I received this email from DR last night: "Please thank everyone for their prayers. Just talked to Deb, who'd talked to Lake, but hadn't called because she thought it might be too late. Surgery went fine, no surprises, Alice is doing well, Lake stayed at the hospital until about 10:00 and headed home to get some sleep and return in the morning. We'll probably know more tomorrow or the next day, but please thank everyone and let them know the surgery went well and Alice is doing well." Keep us updated, DR!

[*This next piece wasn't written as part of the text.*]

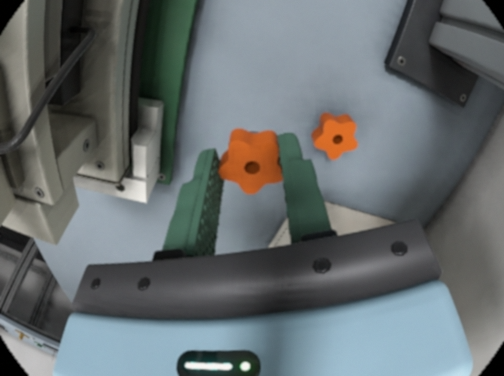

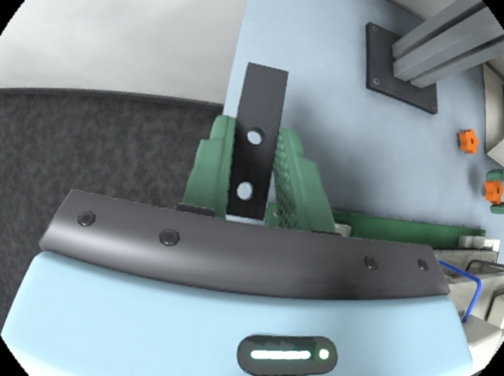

I am recharging my batteries each day with the new found freedom. I am feeling a little emotionally attached and I guess that is normal. I crashed this morning. I got up, read the morning newspaper. Then I sat down and with most of the emotional weight I've been caring for so many years off I crashed. Just didn't feel like doing anything. Before when Sis was here I knew it was temporary and that the stress would return within a week. I'm sure there will still me stress but it won't be daily or hourly as it sometimes was. That relief made me just not want to do anything but sit and think about possibilities. Which I did for most of the morning.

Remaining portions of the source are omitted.